Myasthenia Gravis caused by antibodies to the muscle-specific kinase (MuSK-MG) is a rare disease that is estimated to inflict 5-8% of all myasthenia gravis patients (equating to an estimate of approximately 4,500 patients in the United States). MuSK antibodies identify a clinically distinguishable, more severe form of MG. The disease is characterized by a predominance in females, prominent bulbar involvement, more severe clinical condition and resistance to treatment. Although many patients with MuSK-MG are presently treated with anticholinesterase inhibitors or immunosuppressants, such patients do not generally respond adequately to these treatments.
We are pleased that the FDA has granted Orphan Drug designation to Firdapse for myasthenia gravis, as it provides Catalyst with a number of benefits through development and commercialization, stated Patrick J. McEnany, Chief Executive Officer of Catalyst. He continued, We are currently supporting an investigator-sponsored, randomized, double-blind, placebo controlled study evaluating Firdapse for the treatment of patients with MuSK-MG, and we anticipate the investigator reporting top-line results from this study in early 2017. If this trial is successful, and subject to the availability of funding, we hope to initiate a registration quality trial in the U.S. evaluating Firdapse for the treatment of patients with MuSK-MG.
About Orphan Drug Designation
Orphan Drug designation is granted by the FDAs Office of Orphan Products Development for drugs that are expected to provide significant therapeutic advantage over existing treatments and that target conditions affecting 200,000 or fewer U.S. patients annually. Orphan Drug designation qualifies a company for several benefits under the Orphan Drug Act of 1983. The benefits apply across all stages of drug development and include an accelerated approval process; seven years of market exclusivity following marketing approval; tax credits on U.S. clinical trials; eligibility for Orphan Drug grants; and waiver of Prescription Drug User Fee Act (PDUFA) and certain other administrative fees.
About Catalyst Pharmaceuticals
Catalyst Pharmaceuticals is a biopharmaceutical company focused on developing and commercializing innovative therapies for people with rare debilitating diseases, including Lambert-Eaton myasthenic syndrome (LEMS), congenital myasthenic syndromes (CMS), infantile spasms, and Tourettes Disorder. Firdapse for the treatment of LEMS has received Breakthrough Therapy Designation from the U.S. Food and Drug Administration (FDA) and orphan drug designation for LEMS, CMS and myasthenia gravis. Firdapse is the first and only approved drug in Europe for symptomatic treatment in adults with LEMS.

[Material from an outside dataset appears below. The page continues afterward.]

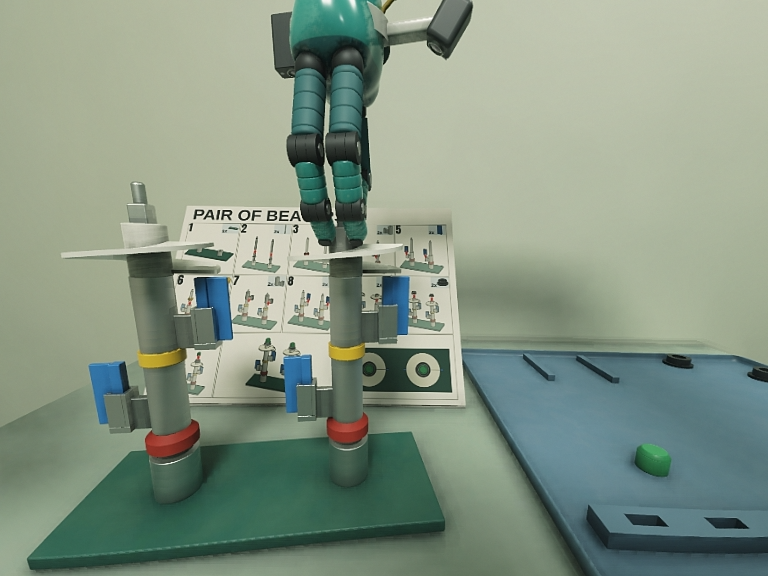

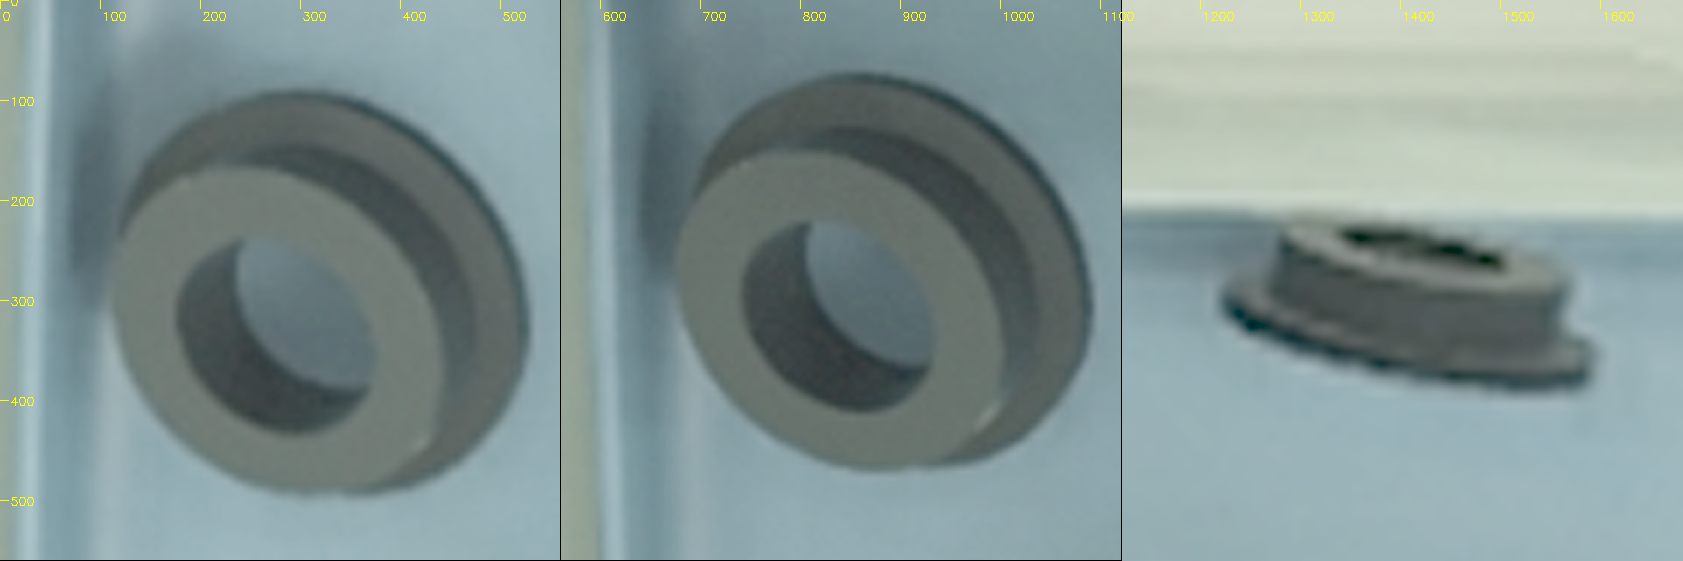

Catalyst is also developing CPP-115 to treat infantile spasms, epilepsy and other neurological conditions associated with reduced GABAergic signaling, like post-traumatic stress disorder and Tourettes Disorder. CPP-115 has been granted U.S. orphan drug designation for the treatment of infantile spasms by the FDA and has been granted E.U. orphan medicinal product designation for the treatment of West Syndrome by the European Commission. In addition, Catalyst is developing a generic version of Sabril (vigabatrin).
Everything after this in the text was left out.